According to Georgetown University, “One third of all college students in the U.S. have problems with roommates and/ or relationship difficulties [during their college years],” The fact is also, roommate drama can impact a student not only if they aren’t comfortable with their roommate, but also their academics as well. Georgetown University also said that these difficulties can, “impact academics in 17% of students”.
Deciding on a college can be hard, but sometimes it seems finding a roommate can be even harder. Sometimes, just finding the right roommate can set a college student up with a connection they’ll have for the rest of their lives.
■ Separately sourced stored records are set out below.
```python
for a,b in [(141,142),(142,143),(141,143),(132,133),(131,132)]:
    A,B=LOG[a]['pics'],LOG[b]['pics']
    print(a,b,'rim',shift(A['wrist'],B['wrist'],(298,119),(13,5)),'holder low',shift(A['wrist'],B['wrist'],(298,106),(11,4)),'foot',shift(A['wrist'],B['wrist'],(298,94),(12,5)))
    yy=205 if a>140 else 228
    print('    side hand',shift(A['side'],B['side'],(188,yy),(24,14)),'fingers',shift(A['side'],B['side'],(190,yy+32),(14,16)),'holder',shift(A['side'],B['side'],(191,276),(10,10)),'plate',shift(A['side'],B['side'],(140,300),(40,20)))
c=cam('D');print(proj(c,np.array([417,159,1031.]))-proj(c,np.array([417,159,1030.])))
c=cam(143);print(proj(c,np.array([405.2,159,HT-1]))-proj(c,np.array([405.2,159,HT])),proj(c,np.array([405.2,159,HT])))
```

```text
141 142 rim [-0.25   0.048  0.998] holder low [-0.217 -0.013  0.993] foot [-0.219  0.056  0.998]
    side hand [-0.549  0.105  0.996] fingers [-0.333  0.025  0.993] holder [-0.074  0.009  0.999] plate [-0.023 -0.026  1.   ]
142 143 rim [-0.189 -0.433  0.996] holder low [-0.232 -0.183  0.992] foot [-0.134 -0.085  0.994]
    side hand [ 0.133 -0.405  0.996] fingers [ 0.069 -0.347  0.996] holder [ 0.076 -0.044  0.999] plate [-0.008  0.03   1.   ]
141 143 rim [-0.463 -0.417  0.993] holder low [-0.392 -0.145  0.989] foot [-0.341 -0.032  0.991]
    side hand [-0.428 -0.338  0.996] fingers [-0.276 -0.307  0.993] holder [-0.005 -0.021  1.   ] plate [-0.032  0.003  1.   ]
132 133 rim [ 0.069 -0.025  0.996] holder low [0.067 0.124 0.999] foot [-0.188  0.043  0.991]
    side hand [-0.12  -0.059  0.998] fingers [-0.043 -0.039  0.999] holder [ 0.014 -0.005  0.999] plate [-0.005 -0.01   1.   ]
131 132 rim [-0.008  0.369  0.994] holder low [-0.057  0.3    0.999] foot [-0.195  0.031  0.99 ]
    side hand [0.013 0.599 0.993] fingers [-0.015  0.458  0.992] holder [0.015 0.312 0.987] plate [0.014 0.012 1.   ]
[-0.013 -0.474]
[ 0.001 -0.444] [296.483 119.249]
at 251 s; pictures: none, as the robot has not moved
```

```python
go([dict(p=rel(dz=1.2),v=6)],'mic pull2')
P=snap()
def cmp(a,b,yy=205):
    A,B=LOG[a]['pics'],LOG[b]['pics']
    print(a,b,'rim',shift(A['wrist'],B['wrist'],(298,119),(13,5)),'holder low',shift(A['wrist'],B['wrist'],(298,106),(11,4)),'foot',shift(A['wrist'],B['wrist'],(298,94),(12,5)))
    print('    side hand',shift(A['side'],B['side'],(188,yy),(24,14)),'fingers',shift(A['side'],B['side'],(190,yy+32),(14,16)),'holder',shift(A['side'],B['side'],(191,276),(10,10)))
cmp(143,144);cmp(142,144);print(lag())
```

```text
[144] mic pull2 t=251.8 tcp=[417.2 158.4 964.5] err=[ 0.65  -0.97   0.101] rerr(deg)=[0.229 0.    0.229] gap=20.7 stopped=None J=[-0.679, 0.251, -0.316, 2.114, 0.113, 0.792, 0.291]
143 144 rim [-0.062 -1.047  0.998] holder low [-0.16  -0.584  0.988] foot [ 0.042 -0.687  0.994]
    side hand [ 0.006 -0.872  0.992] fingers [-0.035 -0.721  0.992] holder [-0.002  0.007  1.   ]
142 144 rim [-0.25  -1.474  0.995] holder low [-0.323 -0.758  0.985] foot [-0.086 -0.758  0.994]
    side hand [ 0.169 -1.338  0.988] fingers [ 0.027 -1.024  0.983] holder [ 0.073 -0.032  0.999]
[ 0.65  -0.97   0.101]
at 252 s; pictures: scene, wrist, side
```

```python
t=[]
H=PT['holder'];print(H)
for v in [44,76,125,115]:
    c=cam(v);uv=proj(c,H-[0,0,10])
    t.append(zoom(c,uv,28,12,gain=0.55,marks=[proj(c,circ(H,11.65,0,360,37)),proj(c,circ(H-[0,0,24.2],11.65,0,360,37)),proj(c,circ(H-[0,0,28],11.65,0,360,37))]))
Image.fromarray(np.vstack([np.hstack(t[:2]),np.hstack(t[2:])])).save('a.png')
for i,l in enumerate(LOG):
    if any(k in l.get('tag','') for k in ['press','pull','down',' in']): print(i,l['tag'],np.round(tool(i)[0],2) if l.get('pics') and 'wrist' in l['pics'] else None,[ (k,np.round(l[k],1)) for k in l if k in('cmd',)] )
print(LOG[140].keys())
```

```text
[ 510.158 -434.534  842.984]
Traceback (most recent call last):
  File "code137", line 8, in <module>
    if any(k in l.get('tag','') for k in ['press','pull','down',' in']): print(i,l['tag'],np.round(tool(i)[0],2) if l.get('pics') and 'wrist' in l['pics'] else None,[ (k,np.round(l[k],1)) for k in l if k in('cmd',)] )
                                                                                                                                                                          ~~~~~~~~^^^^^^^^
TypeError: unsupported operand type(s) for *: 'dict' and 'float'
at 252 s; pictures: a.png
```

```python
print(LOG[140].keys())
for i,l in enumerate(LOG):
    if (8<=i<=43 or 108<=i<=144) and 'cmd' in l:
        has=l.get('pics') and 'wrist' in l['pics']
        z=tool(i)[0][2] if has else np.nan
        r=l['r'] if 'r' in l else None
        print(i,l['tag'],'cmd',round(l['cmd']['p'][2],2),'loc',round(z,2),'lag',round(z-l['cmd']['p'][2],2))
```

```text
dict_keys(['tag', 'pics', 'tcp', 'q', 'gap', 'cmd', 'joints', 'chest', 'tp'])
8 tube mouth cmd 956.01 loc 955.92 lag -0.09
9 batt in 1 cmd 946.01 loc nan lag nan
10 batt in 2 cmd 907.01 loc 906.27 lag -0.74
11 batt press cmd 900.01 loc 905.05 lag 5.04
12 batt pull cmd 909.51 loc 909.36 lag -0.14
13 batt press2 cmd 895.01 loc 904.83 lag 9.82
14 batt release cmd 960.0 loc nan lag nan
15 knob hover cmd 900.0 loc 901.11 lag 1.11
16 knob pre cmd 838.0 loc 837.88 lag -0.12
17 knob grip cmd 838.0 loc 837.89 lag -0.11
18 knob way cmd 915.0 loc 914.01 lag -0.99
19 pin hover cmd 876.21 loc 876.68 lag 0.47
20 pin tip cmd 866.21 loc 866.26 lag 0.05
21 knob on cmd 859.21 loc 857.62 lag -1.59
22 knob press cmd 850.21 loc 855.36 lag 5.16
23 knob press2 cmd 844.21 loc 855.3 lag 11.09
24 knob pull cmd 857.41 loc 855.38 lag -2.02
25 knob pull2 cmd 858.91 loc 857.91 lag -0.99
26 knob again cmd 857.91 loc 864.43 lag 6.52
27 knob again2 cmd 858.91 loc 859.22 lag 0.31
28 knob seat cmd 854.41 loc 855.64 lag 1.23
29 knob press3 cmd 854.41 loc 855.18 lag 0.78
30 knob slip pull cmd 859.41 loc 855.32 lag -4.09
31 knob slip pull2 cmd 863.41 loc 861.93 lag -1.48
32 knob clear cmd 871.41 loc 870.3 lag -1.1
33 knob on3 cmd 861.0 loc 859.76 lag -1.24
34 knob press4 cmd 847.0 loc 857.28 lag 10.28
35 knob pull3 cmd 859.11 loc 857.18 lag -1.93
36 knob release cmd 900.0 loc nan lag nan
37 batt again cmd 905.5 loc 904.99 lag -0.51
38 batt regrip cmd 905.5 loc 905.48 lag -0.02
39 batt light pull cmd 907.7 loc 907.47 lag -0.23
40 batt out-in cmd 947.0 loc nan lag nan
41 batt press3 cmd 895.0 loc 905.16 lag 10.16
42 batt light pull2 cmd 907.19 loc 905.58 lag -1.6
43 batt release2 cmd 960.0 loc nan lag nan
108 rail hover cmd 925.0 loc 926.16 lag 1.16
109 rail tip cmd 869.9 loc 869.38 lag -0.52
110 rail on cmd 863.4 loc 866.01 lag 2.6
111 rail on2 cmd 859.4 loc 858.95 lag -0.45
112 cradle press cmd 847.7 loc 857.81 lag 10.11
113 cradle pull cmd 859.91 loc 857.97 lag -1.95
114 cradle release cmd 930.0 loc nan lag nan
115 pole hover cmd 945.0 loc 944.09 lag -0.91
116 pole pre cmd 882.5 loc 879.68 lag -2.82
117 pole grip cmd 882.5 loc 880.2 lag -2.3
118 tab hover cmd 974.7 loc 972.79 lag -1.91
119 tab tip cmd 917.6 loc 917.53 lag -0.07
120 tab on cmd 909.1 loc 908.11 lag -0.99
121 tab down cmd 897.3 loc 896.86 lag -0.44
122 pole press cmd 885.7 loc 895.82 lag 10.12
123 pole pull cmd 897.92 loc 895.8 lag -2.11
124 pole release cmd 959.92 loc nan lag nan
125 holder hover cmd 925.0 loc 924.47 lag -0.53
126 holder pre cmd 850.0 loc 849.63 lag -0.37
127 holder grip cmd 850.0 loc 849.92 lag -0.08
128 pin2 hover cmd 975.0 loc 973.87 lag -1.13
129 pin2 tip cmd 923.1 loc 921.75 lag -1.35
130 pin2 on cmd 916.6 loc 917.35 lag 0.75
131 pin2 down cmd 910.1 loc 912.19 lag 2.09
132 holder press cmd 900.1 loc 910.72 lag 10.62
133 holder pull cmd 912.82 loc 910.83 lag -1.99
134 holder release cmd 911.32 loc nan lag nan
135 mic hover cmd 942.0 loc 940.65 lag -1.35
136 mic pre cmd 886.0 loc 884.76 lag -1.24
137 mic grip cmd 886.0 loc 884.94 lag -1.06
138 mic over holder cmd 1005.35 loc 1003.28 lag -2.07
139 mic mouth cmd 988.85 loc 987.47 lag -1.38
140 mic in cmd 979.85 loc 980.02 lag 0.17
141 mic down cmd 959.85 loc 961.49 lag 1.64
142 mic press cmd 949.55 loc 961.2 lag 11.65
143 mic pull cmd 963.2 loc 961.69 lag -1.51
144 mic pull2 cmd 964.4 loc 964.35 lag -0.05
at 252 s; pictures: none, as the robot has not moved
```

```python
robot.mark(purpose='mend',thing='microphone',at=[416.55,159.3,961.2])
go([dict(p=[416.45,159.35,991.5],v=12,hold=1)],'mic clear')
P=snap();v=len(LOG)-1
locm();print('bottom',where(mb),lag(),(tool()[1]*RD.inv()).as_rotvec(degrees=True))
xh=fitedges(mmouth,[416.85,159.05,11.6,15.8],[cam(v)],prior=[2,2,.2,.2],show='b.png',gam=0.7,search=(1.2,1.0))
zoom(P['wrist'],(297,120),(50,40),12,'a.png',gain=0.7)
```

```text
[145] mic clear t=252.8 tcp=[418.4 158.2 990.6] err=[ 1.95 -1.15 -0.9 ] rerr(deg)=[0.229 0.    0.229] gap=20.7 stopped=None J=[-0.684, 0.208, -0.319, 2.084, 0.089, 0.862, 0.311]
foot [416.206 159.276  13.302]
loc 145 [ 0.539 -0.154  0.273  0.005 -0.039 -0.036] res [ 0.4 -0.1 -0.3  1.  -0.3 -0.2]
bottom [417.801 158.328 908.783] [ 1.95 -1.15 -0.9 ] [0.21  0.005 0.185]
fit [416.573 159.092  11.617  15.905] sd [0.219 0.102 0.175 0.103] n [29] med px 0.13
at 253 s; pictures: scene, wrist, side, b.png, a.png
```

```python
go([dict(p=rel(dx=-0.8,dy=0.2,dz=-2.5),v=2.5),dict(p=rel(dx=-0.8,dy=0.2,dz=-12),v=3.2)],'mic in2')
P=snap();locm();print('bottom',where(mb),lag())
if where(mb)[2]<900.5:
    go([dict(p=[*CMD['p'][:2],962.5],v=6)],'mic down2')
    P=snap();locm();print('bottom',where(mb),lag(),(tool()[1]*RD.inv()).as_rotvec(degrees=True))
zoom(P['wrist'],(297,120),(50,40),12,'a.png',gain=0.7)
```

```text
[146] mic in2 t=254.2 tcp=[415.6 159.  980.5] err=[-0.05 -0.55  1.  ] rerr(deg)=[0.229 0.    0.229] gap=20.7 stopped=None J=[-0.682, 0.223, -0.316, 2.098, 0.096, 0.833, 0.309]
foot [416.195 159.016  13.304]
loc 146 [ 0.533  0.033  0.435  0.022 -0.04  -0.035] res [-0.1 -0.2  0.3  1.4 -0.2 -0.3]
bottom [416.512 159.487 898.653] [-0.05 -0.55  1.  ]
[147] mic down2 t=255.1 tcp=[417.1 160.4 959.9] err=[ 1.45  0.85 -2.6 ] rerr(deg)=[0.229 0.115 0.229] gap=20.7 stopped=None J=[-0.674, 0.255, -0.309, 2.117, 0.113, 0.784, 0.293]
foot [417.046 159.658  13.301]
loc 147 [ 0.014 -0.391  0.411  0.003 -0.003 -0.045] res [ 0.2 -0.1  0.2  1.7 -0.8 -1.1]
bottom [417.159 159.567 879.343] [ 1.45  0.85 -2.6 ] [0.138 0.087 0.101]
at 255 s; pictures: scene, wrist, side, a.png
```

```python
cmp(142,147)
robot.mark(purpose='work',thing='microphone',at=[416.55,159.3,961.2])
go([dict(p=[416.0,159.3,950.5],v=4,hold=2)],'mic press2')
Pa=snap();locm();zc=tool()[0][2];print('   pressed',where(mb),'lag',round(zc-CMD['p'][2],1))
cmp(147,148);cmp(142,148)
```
For Kierra Baker, a Morgan senior, and many other students, it all starts with a post, usually on an account on Instagram, this account allows students to reach out or “DM” to post about their availability for a roommate. The usual post includes a couple photos, a bio, and a link/tag of the student’s account. In this, other students that are a part of the class of 2029 can reach out to either make a future roommate or a future friend to see at the school. Since early March, Kierra mentioned, she has gained more of a following ever since putting her college (CCSU 2029) in her Instagram bio.
For the current generation, the students connect mostly by their phones through social media, when back a couple of decades ago that wasn’t the case.

For Mrs. Patterson, a chemistry and forensics teacher who went to North Eastern and then transferred to UCONN, when she was looking for a roommate, she was given a form or survey she had to fill out that was sent out by the college. In this survey, “you would fill out with interests, and they tried to put you with similar people. Then, before orientation, we knew who our roommates were, and we got contact information, so we then emailed each other, and figured out, who was bringing what sort of things, so we didn’t have bring doubles of it.”
Patterson also continued to give the advice of how to find the right roommate, and said to find someone who is the same level of organization and cleanliness. “Be on the same page if you like going out or not going out. Establish guidelines of who can come in your room, who can stay over.”

Mrs. Robinson, who spent four years at SUNY Potsdam in upstate New York, also agreed and gave the came advice but focused on honesty, “if you are really messy in nature, don’t lie and say your neat freak because you’re embarrassed to let somebody know that you’re a little disorganized, or not be fully who you are, don’t make yourself into whom you think the person is going to want you to be because then you’re going to be stuck living with somebody that you’re not compatible with.”
“Remember that a roommate is a roommate, they don’t have to be a best friend, so you want to find somebody that you know you can cohabitate with,” said Robinson. A point that Robinson made, saying that it is perfectly fine having a roommate just to room with, and not make a best friend for life.
During Robinson’s first year, she originally did room with someone her first semester, but then after her roommate transferred to another university. So she didn’t have a roommate for long. Robinson continued and said, “I feel bad for you guys (seniors), though. I think that there’s a lot of pressure that the colleges put on you guys now to do those switches.” Robinson says to just stick it out with your roommate and if there is a true issue that is troubling, then report it.
When finding out what seniors were doing now, Robinson found it complicated and not necessary. It can be stressful finding someone, but the pressures of social media doesn’t help.
She continued and mentioned her daughter Kate and her experience, “It’s so weird. I will say when Kate [started at] High point, they still do it old school, where you fill out of survey, you’re not allowed to say after freshman year, you can pick your roommates. For freshman year, the philosophy part of life is getting to learn how to live with other people.”
“And part of college is exactly that, you’re going to have your trials and tribulations, so, knowing that whatever you choose now is not lifelong.” Robinson concluded.